Todd Heffner of Jones Walker. (Courtesy photo) Todd Heffner of Jones Walker. (Courtesy photo)

Modern technology has made it easier than ever to hold onto vast amounts of documents and information, and many organizations are doing this without even first considering whether they should hold on to that information. And beyond the storage costs, there can be far greater increased costs. These include the risks of data breaches, recordkeeping compliance penalties, and those difficult to quantify, but ever-present, soft costs associated with so much information, such as increased time spent searching for particular items and increased eDiscovery costs. This article will explore the need for information governance, the basic idea behind it, and conclude with a brief discussion of legal holds.

One of the simplest explanations for why organizations will hold onto so much information—and why an information governance policy is needed—is to understand the individual decision makers within an organization and their motivations. An individual faced with the question of disposing of something or keeping it must decide between one option with potentially large risks and another option with none. If something is disposed of, it could potentially be needed for business, regulatory or other reasons further down the road. To know whether the information is needed for one of these purposes may require a somewhat lengthy investigation or series of emails. Alternatively, the document can simply be kept—a decision that takes almost no time and likely uses a negligible amount of storage space. But now imagine every single person across an entire organization making the same calculus, day after day, and year after year. Simply put, an organization's "policy" should not be based on an individual's fear of being the one who deleted something they shouldn't have.

Organizations need comprehensive information governance programs to combat having too much information. To establish one is an organization-wide initiative that needs to include representatives from all of a company's stakeholders, including business units, IT, legal, HR, records management, and executive leadership. The overall goals are to:

  1. Decide what can be disposed of, what needs to be kept, where to keep it and for how long;
  2. Develop procedures to actually put into action those decisions; while
  3. Be able to respond efficiently and effectively to legal holds, subpoenas, and the unexpected.

As part of developing an information governance program, it helps, at first, to overgeneralize everything into two types of decisions. First, some decisions for what to keep and for how long are straightforward because the decisions are dictated by various regulations. Some apply to every organization, while others can vary considerably depending on the industry. Examples of items in these categories include tax returns, or information required to be maintained under Sarbanes-Oxley, HIPAA, or the Fair Labor Standards Act. Second, and less straightforward, is information whose retention or destruction is more akin to a business decision, where the decision hinges on balancing the long-term value of information against its potential costs. A more detailed discussion of the factors to consider when making these types of decisions is beyond the scope of this article.

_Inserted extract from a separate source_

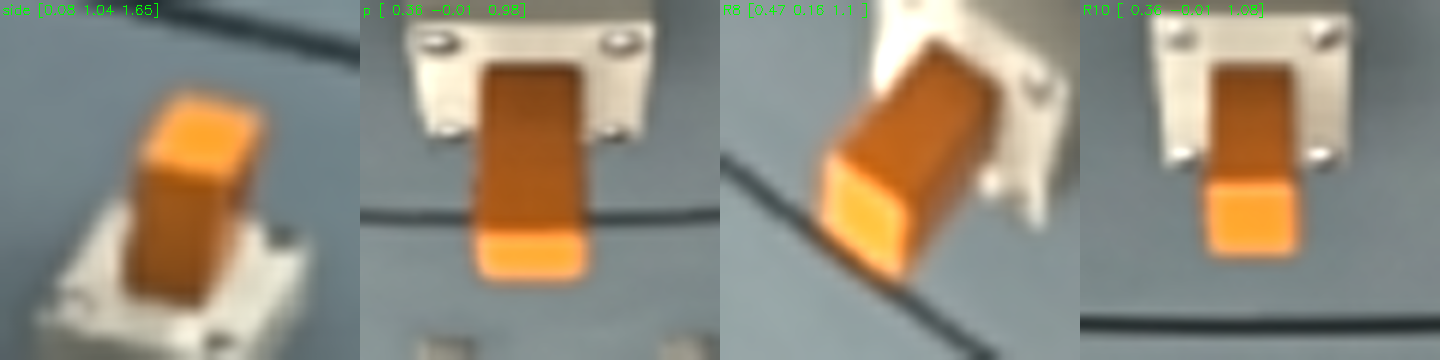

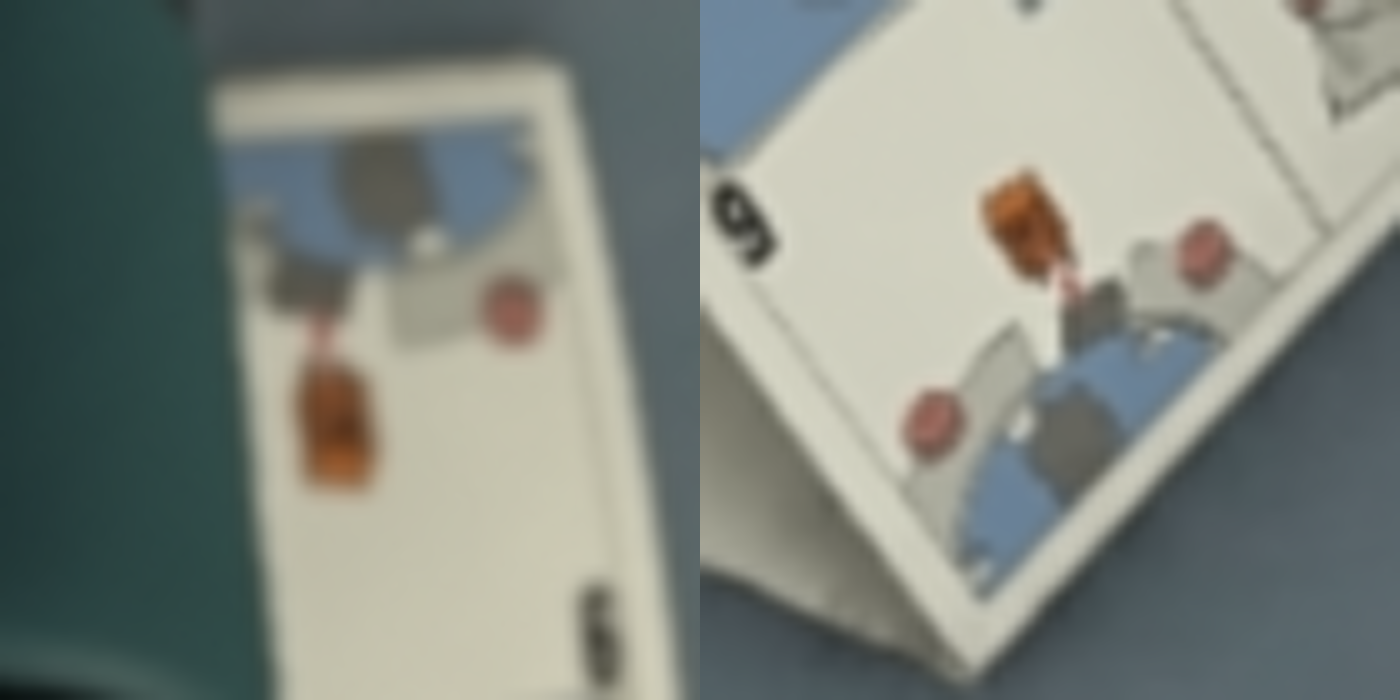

Once a policy is in place, it is important that it be capable of being suspended if a legal preservation obligation emerges—commonly referred to as a legal hold. There is no one-size-fits-all rule that can be applied to determine when the hold obligation is triggered (short of the super-obvious: a lawsuit being filed), but :

  1. Educating the organization on the standard applied by courts is helpful (more below); and
  2. There is one decent rule of thumb: if you're in-house counsel and you're considering law firms to hire for a matter, you need to seriously consider if your preservation obligations have already been triggered, or if you're outside counsel and you've been hired because of the possibility of a future lawsuit, you need to seriously consider if your client's preservation obligations have already been triggered. To be clear, this rule of thumb does not override the legal standard.

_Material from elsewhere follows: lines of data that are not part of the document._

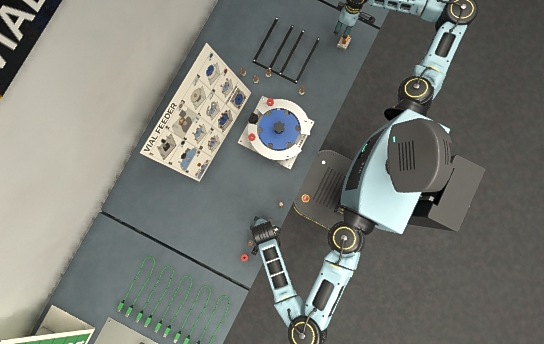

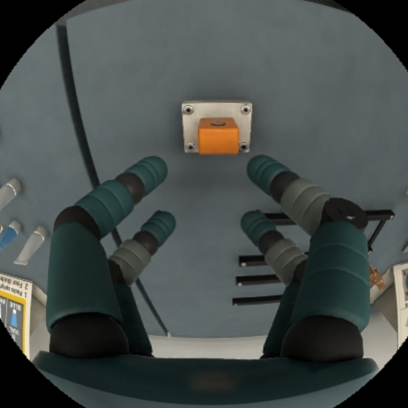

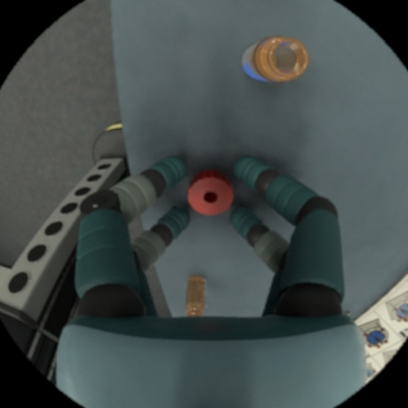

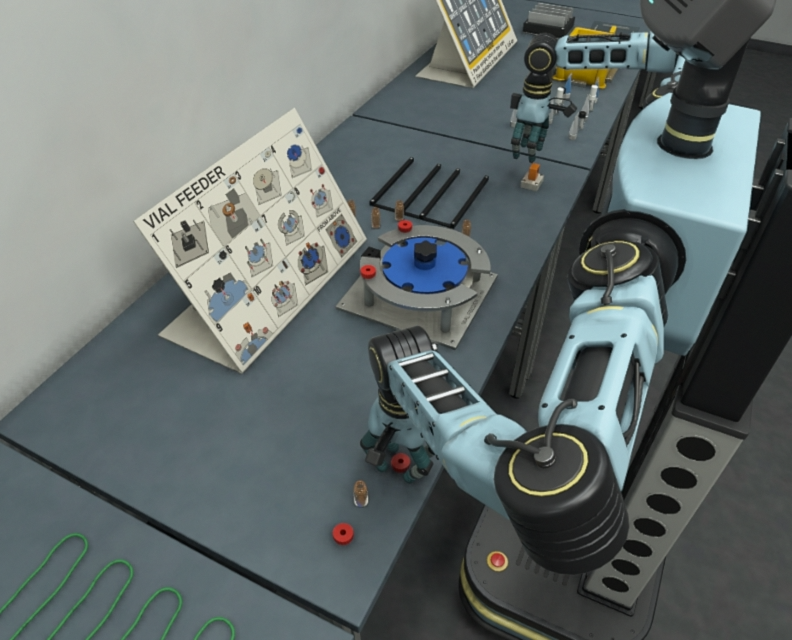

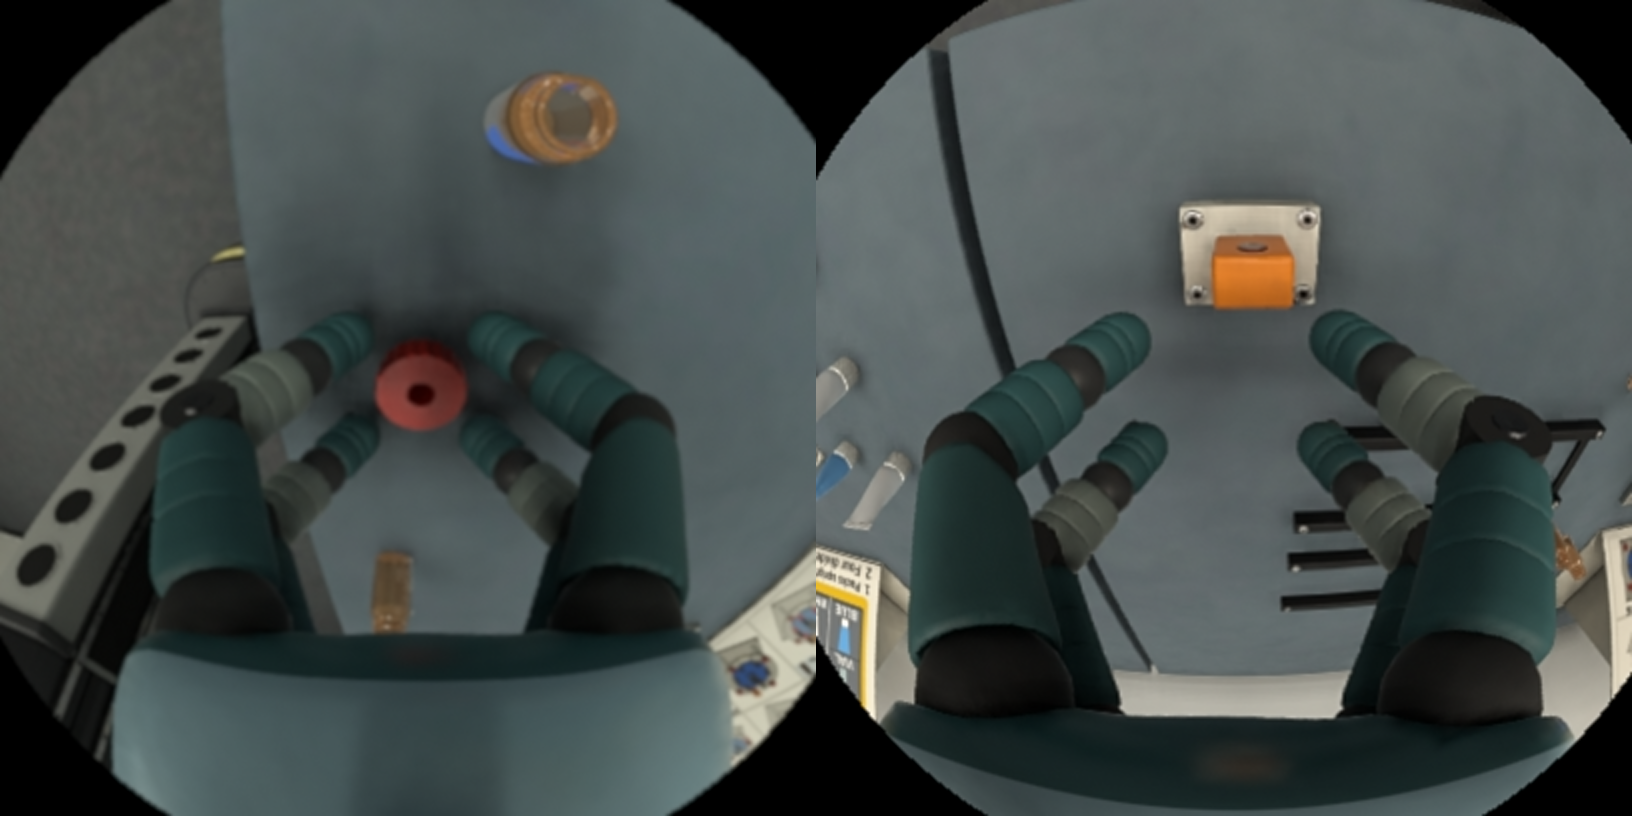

The legal standard for preservation can kick in before a lawsuit is even filed. The duty to preserve may arise earlier than the commencement of litigation if there is "reasonable anticipation" of litigation or it is "reasonably foreseeable." The standard is objective: would a reasonable party in the same circumstances reasonably foresee litigation (not whether the party itself foresaw litigation).

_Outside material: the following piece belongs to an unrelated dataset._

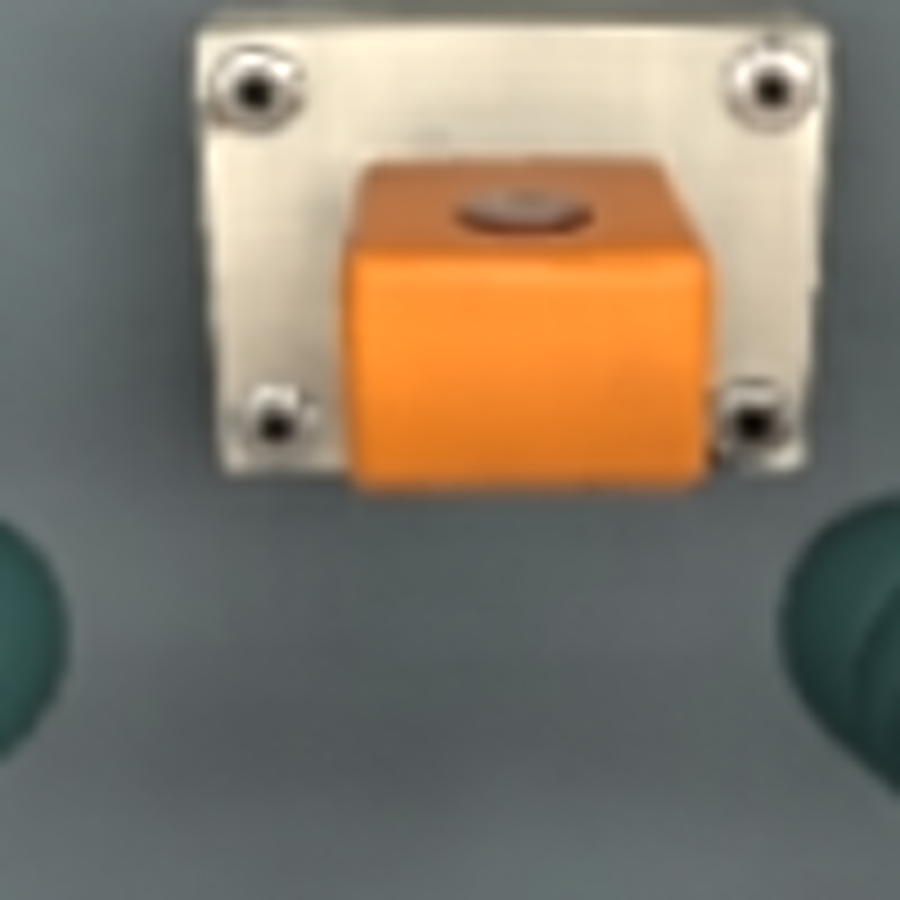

If you want to read more about information governance and legal holds (and who wouldn't?!), consider these three resources from The Sedona Conference:

  1. The Sedona Conference, Commentary on Information Governance, Second Edition, 20 Sedona Conf. J. 95 (2019);
  2. The Sedona Conference, Commentary on Defensible Disposition, Second Edition, 20 Sedona Conf. J. 179 (2019); and
  3. The Sedona Conference, Commentary on Legal Holds, Second Edition: The Trigger & The Process, 20 Sedona Conf. J. 341 (2019).

Todd Heffner is a construction litigator and eDiscovery specialist with Jones Walker in Atlanta.